This week’s article comes from Malaysia. I’ve travelled down here from Singapore. If you hadn’t realised that was possible, you’re not alone. Even some Singaporeans and Malaysians have no idea there’s a rail link between their capitals.
There’s a good reason for that. The journey takes seven hours, in carriages that were once quite luxurious but are now shabby. And dining options are limited.
Sure, it’s not as bad as third class in India. You’re not squashed in among the chickens. But you may find yourself sharing a seat with a freeloading cockroach.
However, on the plus side, you get to see something of Malaysia outside the cities. And it also tells you a great deal about relations between Malaysia and Singapore.
Britain’s parting gift – a traditional railway farce
The railway was built when what are now Malaysia and Singapore were British colonies. After independence in 1963, the two were briefly part of the same federation before parting ways in 1965. However, the railway station and track within Singapore remained Malaysian property. This was held by Malayan Railways (KTMB) on a 999-year lease.
Unsurprisingly, this has caused problems. Space in Singapore is at a premium. So the Singaporean government wanted to develop the prime land occupied by the railway. But agreeing a deal proved difficult. And so the railway has become a popular way for the two sides to needle each other.
For example, Singapore’s extensive metro system doesn’t include a stop near the station. The closest bus stand is directly across from the terminus. But you have to cross a busy carriageway to get to it – and there’s no pedestrian crossing.
Kuala Lumpur’s options for retaliation are more limited. But for many years a provocative ‘Welcome to Malaysia’ sign hung above the door.
The high point of the farce came in 1990. A deal was struck to move the station and redevelop the land jointly. Singapore built a new station and immigration checkpoint at the top of the island. Then Malaysia decided to delay its relocation. But Singapore went ahead anyway in 1998.
So today, you pass through Malaysian immigration before you actually board the train. Then you ride a bit further down the line and get off to pass through the checkpoint out of Singapore. It’s the only place in the world I know of where you supposedly enter one country before leaving another.
Pulling together at last
But if you want to take this unique trip, you’d better do it soon. Earlier this year, the two countries finally agreed a deal to relocate the station from July 2011.
This is good news for more than just railway passengers. It should mark the start of much greater cooperation between Malaysia and Singapore. And that should benefit both countries.

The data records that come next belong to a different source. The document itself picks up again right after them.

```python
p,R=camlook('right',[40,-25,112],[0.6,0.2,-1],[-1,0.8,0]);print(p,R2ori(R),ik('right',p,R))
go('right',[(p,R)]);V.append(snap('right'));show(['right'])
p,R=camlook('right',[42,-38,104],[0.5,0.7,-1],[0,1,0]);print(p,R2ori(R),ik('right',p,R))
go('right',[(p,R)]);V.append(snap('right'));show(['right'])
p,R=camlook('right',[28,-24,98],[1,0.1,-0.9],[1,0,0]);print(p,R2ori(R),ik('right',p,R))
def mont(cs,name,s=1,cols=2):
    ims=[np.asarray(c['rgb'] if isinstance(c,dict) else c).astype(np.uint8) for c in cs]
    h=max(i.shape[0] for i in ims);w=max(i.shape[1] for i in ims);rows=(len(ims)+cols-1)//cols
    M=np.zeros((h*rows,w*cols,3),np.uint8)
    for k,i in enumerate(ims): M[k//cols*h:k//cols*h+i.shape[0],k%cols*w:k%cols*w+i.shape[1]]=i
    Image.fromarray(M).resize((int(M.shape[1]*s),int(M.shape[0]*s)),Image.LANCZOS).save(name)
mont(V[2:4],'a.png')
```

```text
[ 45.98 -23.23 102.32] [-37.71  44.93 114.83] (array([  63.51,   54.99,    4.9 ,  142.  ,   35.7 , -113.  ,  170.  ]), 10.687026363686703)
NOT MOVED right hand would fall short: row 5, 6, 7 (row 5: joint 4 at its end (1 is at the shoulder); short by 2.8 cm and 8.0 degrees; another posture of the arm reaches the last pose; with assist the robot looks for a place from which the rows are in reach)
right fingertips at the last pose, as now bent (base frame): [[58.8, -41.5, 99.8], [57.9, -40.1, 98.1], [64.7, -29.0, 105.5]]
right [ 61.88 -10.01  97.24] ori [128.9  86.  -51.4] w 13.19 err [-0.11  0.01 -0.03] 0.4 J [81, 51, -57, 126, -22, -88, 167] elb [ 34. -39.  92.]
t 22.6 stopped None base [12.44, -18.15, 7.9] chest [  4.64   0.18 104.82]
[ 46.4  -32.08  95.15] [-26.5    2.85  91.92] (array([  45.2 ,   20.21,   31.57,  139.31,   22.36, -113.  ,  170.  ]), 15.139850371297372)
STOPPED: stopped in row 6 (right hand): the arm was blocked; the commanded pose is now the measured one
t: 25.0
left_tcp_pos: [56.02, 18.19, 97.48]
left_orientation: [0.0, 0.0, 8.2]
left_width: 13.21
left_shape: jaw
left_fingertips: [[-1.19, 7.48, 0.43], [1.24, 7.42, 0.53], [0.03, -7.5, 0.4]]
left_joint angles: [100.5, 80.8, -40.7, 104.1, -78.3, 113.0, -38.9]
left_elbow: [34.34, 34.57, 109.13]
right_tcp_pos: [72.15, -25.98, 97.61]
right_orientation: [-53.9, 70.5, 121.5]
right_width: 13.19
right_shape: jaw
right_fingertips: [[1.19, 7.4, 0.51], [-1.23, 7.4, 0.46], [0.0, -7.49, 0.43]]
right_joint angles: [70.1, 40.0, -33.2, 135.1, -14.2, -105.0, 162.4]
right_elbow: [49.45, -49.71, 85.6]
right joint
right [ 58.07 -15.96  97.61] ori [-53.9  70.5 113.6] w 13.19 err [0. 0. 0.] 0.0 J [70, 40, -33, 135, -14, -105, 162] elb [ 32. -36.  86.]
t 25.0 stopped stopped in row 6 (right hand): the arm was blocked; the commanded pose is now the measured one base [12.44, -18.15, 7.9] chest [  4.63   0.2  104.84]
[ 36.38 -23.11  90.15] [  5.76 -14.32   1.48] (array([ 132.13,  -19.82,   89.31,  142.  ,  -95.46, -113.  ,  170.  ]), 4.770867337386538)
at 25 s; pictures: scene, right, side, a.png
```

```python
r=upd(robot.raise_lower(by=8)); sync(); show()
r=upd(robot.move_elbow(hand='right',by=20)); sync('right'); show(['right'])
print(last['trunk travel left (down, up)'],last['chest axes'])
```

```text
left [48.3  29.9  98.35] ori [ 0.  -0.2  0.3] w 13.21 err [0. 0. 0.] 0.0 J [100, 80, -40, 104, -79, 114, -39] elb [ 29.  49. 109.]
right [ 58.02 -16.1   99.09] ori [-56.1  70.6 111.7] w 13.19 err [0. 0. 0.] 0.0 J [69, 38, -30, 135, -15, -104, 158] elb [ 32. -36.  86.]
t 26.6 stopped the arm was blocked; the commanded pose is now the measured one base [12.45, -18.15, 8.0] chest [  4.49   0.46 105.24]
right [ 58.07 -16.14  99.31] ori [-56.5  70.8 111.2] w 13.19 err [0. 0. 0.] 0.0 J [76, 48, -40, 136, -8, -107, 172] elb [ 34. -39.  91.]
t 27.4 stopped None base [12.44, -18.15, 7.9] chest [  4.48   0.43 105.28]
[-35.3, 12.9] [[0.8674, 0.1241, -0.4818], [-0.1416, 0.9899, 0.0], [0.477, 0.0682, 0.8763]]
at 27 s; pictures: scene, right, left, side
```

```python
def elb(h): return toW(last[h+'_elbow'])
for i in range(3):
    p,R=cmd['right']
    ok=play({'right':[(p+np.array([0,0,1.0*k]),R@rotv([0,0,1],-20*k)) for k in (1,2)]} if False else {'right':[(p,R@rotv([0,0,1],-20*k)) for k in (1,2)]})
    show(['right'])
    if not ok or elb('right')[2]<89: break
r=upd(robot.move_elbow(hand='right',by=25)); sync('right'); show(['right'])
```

Singapore is wealthy. Land is scarce and wages are getting too high to do much manufacturing work. Malaysia is a middle-income economy that still needs more manufacturing jobs, especially in areas such as Johor Bahru, which borders Singapore.
So it would make sense to relocate factories from Singapore into Malaysia’s Iskandar Development Region, just across the straits. This should be good for everyone involved, similar to Hong Kong firms’ moves into China’s Guangdong province in the 1980s and 1990s.
It’s not just manufacturing. Malaysia also wants to increase skilled service developments in the area, such as healthcare, attracting investment and clients from Singapore. These can benefit from Malaysia’s lower labour costs while allowing workers to move into high-value sectors. This is crucial to keep ahead of competition from countries such as China which have hurt lower-end employment.
The possibilities don’t end there. For example, Singapore is one of the world’s leading financial centres, while Malaysia – where Islam is the main religion – hopes to make Kuala Lumpur the global hub for Islamic finance: the two could clearly be complementary.
More broadly, Southeast Asian countries will need to work together in the years to come to deal with the rise of China and India. The Association of Southeast Asian Nations (ASEAN), long derided as a talking shop, finally seems to be evolving into something more. It has the potential to become a major free trade and investment area. As the two most advanced economies in the region, Malaysia and Singapore will obviously be key players in such a trend.
Malaysia is investing in the future again
A trip down the railway also shows you how things are changing in peninsular Malaysia. The network itself is being upgraded. And you also trundle past new roads, residential buildings and other construction projects.
This is encouraging. Malaysia desperately needs investment – in infrastructure and elsewhere – to stay ahead of regional rivals and make the leap to developed status in a decade or two.
The country suffered several years of drift under its previous prime minister, Abdullah Badawi. He was well-meaning and relatively honest by the standards of Malaysian politics, but showed little determination.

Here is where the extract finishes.